I then brandish my yellow comb and begin to sculpt.
I then garb the cylinder can attacking the top of my
head for all its worth in a noxious air stream of chemical shit.
It is a half-hour before my date is scheduled to arrive. I am looking at myself in the mirror. I am acknowledging verification for my terse spit of being. I am verifying the fifteen years of being planted in the trigonometry of Midwestern corn every time I blink at my countenance in the bathroom murror. For the language I have found myself employing, never questioning, guttural sounds in an verbalized endeavor to convey something that is inside of me, never questioning, never questioning the white statue of the son of God adorned in the front of the church I attend in the Southside of Peoria every Sunday, never questioning, never questioning that there are foreign lingua francs and religions and other countries, only knowing that somehow God Blesses this country, that somehow the vernal manicured lawn of currency we barter has the Deities approval.
In whomsoever He is we trust to cement are financial backing.
I rattle the cylinder
several more times like a ceremonial Native American rain stick. It attacks my scalp in an unforgiving hiss.
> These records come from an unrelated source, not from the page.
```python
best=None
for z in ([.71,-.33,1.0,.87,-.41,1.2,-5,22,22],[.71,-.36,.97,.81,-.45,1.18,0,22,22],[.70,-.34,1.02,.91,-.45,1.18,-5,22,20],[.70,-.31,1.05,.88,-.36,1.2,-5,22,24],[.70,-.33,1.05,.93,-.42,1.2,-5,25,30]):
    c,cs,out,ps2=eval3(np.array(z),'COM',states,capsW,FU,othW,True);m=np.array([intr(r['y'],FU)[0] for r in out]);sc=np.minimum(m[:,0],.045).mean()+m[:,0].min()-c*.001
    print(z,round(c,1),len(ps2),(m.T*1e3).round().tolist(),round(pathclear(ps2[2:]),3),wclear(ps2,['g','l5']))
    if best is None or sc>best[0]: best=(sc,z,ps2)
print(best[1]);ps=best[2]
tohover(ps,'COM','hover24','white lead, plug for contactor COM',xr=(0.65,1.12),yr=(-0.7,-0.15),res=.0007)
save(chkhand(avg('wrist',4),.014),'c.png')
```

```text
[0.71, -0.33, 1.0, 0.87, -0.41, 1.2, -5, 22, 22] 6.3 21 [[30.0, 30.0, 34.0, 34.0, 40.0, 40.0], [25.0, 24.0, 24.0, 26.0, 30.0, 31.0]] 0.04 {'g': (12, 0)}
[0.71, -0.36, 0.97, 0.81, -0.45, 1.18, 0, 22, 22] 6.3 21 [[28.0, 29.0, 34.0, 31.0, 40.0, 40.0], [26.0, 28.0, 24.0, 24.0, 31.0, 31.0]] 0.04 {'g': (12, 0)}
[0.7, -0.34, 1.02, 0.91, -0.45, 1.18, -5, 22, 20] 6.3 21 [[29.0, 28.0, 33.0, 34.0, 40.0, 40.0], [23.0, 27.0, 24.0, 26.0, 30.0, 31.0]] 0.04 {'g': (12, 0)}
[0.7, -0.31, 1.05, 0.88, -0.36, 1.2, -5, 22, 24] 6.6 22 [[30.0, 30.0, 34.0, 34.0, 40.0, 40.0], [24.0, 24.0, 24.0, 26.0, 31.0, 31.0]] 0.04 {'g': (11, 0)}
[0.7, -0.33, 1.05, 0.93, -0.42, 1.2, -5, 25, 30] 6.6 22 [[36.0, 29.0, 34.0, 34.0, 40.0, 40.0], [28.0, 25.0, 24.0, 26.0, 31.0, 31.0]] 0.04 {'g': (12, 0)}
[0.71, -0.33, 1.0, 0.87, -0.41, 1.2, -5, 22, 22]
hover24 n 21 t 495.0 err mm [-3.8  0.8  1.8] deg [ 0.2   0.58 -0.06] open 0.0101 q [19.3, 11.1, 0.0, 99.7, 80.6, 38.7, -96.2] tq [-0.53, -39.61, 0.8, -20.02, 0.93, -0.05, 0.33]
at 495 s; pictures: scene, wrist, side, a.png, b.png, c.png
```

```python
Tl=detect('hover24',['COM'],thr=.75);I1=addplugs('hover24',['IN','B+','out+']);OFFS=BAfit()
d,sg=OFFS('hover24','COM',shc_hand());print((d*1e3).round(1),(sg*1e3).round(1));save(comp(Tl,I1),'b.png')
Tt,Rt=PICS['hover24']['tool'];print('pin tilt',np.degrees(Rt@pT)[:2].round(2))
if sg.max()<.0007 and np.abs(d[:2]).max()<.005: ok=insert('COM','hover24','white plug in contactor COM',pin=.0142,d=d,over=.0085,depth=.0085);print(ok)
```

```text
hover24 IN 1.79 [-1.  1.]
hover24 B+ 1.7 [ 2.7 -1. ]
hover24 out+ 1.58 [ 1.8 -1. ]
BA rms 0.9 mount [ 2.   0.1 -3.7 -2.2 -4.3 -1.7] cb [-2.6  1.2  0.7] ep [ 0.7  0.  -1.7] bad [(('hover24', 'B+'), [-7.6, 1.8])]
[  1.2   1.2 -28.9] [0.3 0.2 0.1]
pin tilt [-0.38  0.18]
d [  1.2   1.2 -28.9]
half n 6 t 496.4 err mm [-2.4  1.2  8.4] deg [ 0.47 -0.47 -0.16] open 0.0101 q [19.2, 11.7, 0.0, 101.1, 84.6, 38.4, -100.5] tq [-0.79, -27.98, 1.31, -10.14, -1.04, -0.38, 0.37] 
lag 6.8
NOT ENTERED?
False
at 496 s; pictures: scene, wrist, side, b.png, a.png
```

I
place my left palm over my nose and eyes as if I am intentionally asphyxiating
myself, thinking that even a whiff of
the noxious perfume would be detrimental to my time in my race, next Saturday
Regional when my leg is to be healed and I will vie to advance to the Sectional
a week later.
The can of Aqua Net is an aluminum silo, an aerosol scepter. It makes a
rattle when I shake it. It has organs as well as toxic chemicals gnawing in the
stratospheres of this planet. I am self-conscious about my appearance. I blast through four cans of Aqua Net a month. I hold it as if I am graffiti’ing the top
of the scalp into pyramid, a hip-hop early 90'sGiza plateau. I have a yellow comb that looks
more like a paint brush. I fill the bathroom sink with water, baptize the front
of me head into the basin whipping it back out. Because mom cuts her own hair
there are twin mirror in the bathroom bouncing reflection off each other. As I sculpt my hair I can see the front as
well as the back of my head at the same time.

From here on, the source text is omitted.